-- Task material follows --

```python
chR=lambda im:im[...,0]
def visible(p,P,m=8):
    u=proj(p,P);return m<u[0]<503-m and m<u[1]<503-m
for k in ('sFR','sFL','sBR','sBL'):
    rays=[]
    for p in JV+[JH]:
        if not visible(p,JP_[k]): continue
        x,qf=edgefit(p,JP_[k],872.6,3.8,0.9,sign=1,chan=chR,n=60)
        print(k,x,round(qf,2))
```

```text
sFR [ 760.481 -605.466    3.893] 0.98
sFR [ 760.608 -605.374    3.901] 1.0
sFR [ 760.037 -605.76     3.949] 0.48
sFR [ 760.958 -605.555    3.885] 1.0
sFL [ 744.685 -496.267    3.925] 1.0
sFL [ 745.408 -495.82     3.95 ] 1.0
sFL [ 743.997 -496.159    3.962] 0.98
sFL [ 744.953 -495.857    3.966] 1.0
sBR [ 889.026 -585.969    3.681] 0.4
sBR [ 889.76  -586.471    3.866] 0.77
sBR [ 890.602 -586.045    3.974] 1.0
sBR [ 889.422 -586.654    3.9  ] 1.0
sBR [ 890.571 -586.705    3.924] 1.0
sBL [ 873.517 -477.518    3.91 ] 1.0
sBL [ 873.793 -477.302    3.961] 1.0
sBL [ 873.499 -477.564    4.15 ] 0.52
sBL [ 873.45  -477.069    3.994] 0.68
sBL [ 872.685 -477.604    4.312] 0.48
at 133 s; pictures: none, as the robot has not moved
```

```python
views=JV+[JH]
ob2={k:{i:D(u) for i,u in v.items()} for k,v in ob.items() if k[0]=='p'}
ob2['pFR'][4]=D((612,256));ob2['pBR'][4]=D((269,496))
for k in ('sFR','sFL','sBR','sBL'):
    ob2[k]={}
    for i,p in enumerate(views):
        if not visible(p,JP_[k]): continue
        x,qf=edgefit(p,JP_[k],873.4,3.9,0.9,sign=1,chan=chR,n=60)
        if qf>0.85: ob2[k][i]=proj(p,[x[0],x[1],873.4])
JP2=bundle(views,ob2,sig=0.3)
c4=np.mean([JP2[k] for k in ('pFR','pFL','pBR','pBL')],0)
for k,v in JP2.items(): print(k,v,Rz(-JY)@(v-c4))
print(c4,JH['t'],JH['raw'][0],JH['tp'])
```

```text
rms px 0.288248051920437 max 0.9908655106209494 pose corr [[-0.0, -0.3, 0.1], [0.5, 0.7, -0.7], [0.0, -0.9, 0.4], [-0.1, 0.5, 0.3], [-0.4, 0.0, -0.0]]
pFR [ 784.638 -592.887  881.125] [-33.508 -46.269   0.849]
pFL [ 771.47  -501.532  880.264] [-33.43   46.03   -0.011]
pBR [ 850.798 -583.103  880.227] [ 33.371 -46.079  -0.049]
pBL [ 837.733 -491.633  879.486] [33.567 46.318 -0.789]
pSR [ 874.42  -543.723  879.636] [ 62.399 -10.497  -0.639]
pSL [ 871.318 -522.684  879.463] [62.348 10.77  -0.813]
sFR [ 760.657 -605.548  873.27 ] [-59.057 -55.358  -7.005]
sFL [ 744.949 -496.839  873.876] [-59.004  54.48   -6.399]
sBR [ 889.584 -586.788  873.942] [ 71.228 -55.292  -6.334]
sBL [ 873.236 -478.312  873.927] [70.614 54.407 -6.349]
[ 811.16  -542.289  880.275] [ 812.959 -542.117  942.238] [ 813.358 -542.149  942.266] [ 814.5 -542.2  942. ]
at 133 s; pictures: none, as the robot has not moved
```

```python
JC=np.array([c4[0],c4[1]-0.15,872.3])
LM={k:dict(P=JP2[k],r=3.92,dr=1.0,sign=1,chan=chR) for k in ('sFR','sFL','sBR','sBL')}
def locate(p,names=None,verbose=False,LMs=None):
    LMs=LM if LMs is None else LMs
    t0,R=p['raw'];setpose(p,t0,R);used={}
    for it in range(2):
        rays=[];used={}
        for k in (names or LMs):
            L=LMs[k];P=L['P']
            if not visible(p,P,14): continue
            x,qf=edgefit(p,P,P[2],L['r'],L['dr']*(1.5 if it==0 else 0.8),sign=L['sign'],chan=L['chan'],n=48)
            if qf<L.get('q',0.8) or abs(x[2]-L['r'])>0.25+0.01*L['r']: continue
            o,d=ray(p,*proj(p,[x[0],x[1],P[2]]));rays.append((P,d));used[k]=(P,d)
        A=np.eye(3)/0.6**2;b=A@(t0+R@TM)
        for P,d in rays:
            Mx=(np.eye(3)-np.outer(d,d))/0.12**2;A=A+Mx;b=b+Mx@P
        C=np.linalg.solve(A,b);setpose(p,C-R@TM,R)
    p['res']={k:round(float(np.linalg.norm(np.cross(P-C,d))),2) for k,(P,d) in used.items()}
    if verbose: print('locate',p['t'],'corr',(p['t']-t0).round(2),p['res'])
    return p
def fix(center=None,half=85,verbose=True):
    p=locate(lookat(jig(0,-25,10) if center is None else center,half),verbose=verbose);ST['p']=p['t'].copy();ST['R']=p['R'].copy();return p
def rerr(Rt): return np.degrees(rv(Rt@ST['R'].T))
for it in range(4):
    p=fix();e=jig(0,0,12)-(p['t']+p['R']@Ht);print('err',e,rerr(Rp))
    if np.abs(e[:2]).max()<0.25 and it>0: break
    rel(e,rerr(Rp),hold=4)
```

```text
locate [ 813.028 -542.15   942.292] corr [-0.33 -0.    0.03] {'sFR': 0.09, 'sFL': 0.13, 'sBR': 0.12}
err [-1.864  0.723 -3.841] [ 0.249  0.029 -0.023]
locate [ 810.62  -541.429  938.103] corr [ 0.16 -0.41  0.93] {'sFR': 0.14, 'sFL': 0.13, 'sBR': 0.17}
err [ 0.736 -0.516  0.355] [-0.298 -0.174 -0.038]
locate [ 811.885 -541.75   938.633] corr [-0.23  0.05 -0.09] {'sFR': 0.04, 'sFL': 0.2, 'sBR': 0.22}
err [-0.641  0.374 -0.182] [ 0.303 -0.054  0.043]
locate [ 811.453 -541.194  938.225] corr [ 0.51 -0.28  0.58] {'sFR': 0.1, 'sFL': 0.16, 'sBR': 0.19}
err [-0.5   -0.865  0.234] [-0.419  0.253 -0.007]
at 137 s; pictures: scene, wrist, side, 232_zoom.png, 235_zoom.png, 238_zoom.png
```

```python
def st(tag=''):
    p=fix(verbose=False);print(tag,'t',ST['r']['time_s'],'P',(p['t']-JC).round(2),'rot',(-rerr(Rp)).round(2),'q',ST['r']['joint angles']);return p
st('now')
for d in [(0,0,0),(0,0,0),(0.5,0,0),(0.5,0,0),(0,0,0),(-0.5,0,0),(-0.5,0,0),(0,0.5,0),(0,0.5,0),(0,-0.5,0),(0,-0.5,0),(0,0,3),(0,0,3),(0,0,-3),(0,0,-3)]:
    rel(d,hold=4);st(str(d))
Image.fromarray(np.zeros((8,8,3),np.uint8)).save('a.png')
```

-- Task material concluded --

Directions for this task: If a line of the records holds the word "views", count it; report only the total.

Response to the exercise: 3